Ma préférée reste Louise Michel, la première féministe bien avant le mouvement « Me Too » (rires) ! Avec Rosa Luxembourg, elle a été la première bonne femme à s’insurger contre les hommes, à prendre la défense des prostituées, etc.

22. Mes noms favoris ?

Alexandre, c’est le prénom de mon fils. Son deuxième prénom est César : c’était celui de mon grand-père.

23. Ce que je déteste par-dessus tout ?

L’absence de compassion, le manque d’affect. Il y a malheureusement beaucoup de gens très durs dans ce monde, insensibles à la souffrance d’autrui. Je souffre de voir de plus en plus de personnes, souvent jeunes et sans abri dans la rue, qui ne rencontrent que l’indifférence des autres. Voir tant de misère à ma porte me déchire le coeur. J’ai repéré les gens véritablement dans le besoin dans mon quartier, et chaque jour, j’essaie de donner quelques euros…

24. Les personnages historiques que je méprise le plus ?

Tous les dictateurs et les tyrans, les Hitler et compagnie.

25. Le fait militaire que j’estime le plus ?

Aucun.

26. La réforme que j’estime le plus ?

Le droit de vote pour les femmes.

27. Le don de la nature que je voudrais avoir ?

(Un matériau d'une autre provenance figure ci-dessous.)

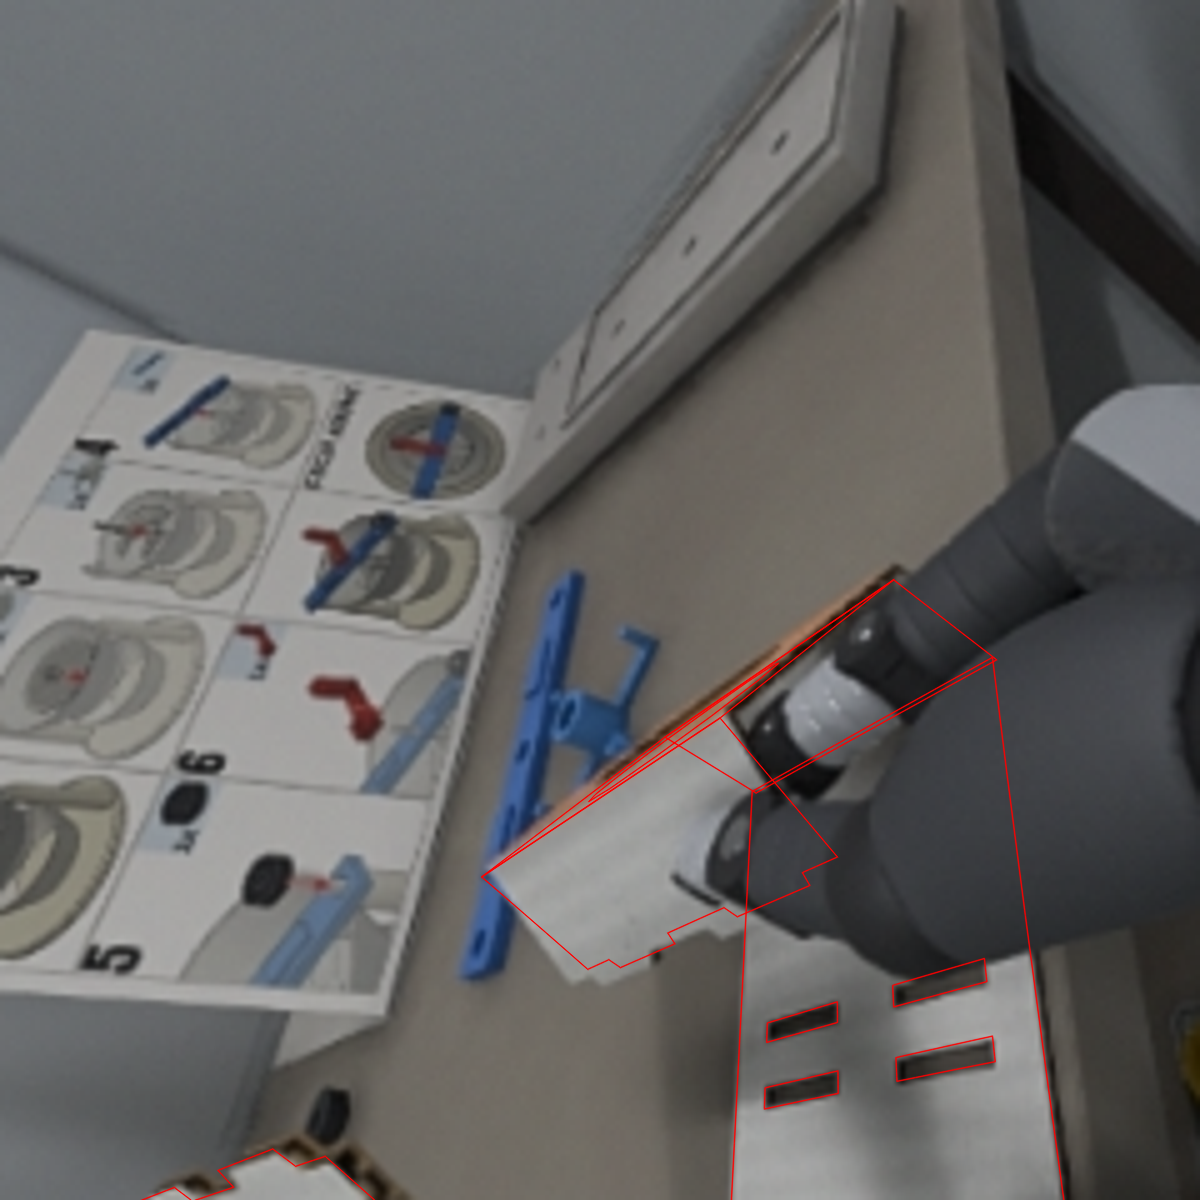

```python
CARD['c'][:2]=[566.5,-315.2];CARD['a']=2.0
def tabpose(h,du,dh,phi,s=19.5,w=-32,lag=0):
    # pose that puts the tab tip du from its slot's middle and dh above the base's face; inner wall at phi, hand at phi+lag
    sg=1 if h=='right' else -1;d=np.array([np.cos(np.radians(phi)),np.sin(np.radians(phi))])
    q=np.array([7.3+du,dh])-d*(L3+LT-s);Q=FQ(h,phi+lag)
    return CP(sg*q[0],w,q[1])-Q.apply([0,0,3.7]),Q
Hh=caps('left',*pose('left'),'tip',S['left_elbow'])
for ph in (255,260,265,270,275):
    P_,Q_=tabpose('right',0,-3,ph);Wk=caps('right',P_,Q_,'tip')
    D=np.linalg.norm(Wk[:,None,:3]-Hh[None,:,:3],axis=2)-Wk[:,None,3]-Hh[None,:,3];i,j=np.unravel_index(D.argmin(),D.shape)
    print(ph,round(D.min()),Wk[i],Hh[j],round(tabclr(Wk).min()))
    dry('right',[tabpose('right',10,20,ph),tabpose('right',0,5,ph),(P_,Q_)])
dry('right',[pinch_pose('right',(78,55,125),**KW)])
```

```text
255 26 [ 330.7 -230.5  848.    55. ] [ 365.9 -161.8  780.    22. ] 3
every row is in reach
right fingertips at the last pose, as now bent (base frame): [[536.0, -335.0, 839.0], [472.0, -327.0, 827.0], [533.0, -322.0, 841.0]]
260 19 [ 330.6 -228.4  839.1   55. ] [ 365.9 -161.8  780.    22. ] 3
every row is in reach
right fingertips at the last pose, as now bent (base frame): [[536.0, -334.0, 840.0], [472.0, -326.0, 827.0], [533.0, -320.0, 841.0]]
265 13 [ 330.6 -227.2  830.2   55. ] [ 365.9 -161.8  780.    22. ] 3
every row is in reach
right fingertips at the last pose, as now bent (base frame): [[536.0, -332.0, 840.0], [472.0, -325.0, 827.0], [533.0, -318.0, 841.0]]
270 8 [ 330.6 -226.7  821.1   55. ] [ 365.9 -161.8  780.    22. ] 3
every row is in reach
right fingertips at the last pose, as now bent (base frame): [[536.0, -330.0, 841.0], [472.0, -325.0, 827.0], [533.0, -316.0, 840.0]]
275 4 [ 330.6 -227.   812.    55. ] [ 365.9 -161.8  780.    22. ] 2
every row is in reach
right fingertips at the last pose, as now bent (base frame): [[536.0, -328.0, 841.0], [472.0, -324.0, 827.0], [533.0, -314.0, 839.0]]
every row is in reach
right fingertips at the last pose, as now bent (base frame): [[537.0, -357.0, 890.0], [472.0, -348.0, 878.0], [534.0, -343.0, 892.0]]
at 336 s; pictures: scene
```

J’aurais beaucoup aimé être peintre. Je crayonne et je peins un petit peu : c’est un art intériorisé, qui demande de la concentration et une certaine forme de silence intérieur, qui m’apporte beaucoup de paix.

28. Comment j’aimerais mourir ?

Entourée des miens, tout simplement.

29. Mon état d’esprit actuel ?

Je suis contente, parce qu’après avoir souffert d’une sale grippe, ma voix revient enfin ! (rires).

30. Les fautes qui m’inspirent le plus d’indulgence ?

Il y a en a beaucoup, je suis très indulgente mais je ne pardonne pas la trahison. Quand la page est tournée, c’est définitif et sans appel.

31. Ma devise ?

« Not to collect, to select ! » (rires). Quand on commence dans ce métier, on est vite très entourée par des gens intéressants et surtout très intéressés par ce qu’on représente, le fait qu’on soit célèbre et qu’on commence à gagner de l’argent. On se laisse emporter par le tourbillon du succès, mais on réalise vite que tous ces gens sont bidons et ne sont pas valables. Alors on apprend à être sélectif. Une carrière ne se fait pas toute seule, il faut un entourage et c’est essentiel d’être bien entouré ! Si je dure, c’est parce que j’ai eu la chance de rencontrer mon compagnon à une période où j’étais perdue, et qui m’a aidée à me reconstruire artistiquement et retrouver ma place dans ce métier que je fais toujours avec joie ! Être bien entourée n’a pas de prix ! 

Propos recueillis par Eric Chemouny

Photos : Danny Willems (DR)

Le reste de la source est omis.